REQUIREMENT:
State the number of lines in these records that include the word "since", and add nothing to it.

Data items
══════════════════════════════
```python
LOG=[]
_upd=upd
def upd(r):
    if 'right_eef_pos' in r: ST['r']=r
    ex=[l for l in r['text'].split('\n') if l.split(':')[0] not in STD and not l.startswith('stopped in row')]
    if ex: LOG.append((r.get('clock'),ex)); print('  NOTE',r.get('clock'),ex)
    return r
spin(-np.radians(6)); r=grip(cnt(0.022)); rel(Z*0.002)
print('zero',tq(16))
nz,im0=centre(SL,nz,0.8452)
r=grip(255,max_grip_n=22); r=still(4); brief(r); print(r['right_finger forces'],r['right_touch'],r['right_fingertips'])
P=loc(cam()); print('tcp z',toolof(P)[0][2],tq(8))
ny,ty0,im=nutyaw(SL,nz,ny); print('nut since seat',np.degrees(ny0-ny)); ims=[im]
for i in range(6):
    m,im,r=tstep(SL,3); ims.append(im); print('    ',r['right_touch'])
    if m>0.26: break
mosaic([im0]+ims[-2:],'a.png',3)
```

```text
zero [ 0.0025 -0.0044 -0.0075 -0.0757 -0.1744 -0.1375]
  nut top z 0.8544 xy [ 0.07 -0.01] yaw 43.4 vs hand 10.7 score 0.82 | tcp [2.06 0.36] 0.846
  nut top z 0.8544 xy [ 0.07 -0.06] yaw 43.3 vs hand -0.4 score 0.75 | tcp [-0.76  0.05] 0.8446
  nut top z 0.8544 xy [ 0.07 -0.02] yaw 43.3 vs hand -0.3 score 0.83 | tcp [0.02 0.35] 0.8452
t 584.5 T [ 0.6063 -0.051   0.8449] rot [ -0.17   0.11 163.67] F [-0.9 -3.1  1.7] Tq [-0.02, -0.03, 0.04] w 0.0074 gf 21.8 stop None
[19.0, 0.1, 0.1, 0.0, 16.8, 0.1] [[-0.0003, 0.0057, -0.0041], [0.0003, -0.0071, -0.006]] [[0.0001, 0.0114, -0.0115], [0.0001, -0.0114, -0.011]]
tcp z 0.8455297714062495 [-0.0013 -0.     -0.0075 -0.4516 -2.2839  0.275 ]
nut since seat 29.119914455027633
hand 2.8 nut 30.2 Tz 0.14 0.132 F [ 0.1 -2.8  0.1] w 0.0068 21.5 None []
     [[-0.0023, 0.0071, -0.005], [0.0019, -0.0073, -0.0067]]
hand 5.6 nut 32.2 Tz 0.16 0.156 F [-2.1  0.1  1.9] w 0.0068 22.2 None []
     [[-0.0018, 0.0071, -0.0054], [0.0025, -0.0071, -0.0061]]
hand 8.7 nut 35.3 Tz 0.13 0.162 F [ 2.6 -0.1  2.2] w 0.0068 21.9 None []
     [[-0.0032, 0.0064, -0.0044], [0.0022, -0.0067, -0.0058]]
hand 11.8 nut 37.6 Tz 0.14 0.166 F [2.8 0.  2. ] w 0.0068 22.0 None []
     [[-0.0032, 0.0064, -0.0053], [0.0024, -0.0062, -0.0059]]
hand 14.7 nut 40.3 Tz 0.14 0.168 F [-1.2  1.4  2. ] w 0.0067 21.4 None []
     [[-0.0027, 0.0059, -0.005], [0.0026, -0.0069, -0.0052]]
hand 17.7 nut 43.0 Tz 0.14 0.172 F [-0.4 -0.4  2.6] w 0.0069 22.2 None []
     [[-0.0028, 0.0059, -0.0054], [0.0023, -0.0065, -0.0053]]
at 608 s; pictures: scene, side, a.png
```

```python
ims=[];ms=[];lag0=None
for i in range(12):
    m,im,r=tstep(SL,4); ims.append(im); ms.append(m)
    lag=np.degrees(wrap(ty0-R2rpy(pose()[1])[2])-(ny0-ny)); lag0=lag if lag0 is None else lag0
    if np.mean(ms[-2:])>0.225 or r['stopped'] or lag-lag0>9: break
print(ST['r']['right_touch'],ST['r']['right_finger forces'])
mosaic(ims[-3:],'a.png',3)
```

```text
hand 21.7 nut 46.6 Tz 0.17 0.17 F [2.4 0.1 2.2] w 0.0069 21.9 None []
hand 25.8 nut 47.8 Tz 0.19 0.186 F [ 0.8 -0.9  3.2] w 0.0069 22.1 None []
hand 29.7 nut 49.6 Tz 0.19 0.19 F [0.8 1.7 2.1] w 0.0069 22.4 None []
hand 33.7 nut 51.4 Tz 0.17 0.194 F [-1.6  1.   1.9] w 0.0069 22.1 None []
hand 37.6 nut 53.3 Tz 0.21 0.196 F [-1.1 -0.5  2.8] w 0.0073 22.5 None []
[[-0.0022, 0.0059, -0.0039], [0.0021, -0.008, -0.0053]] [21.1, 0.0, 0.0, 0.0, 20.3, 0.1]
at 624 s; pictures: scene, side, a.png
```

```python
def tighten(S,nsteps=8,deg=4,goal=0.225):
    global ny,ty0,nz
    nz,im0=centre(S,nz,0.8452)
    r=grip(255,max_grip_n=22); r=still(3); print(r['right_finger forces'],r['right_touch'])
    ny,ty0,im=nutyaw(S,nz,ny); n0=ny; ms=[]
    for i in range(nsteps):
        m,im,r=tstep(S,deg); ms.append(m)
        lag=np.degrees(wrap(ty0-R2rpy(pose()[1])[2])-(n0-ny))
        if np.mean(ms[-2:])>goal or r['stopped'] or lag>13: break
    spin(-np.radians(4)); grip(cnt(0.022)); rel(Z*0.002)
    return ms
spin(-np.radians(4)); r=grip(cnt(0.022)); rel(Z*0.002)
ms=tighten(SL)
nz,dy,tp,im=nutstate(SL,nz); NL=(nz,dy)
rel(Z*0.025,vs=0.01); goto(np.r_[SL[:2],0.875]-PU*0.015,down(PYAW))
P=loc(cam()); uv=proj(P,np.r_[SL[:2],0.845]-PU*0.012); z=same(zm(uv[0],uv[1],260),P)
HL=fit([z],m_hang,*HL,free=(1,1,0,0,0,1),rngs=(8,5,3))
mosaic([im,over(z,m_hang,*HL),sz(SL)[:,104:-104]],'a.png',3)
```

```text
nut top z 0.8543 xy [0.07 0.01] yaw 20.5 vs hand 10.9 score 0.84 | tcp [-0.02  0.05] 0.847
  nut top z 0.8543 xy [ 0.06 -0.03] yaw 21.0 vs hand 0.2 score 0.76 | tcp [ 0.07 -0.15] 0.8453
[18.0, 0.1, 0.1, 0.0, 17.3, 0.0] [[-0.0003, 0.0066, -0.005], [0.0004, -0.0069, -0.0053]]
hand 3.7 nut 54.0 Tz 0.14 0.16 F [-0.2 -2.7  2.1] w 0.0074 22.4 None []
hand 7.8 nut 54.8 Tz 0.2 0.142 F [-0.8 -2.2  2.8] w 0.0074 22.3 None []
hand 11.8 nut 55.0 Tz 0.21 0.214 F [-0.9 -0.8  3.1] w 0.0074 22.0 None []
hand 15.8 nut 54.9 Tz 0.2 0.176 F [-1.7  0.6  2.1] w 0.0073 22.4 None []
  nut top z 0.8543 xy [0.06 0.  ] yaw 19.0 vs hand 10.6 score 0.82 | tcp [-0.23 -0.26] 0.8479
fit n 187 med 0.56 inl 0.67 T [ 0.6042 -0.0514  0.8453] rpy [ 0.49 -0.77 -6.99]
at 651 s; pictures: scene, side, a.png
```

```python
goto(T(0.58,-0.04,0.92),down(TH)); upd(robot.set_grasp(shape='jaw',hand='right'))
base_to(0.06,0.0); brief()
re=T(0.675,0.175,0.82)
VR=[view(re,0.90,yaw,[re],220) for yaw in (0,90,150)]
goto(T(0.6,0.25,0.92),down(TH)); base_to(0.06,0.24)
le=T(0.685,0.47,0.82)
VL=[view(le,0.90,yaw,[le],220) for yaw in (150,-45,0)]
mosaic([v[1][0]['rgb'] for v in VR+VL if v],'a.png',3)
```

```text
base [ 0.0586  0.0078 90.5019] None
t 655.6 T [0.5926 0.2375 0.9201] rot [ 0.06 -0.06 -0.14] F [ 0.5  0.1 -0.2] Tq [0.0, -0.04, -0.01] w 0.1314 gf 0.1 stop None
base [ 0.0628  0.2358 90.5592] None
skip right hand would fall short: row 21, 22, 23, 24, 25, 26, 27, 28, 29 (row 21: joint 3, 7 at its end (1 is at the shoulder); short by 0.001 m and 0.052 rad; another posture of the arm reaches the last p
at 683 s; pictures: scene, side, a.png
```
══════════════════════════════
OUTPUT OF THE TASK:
2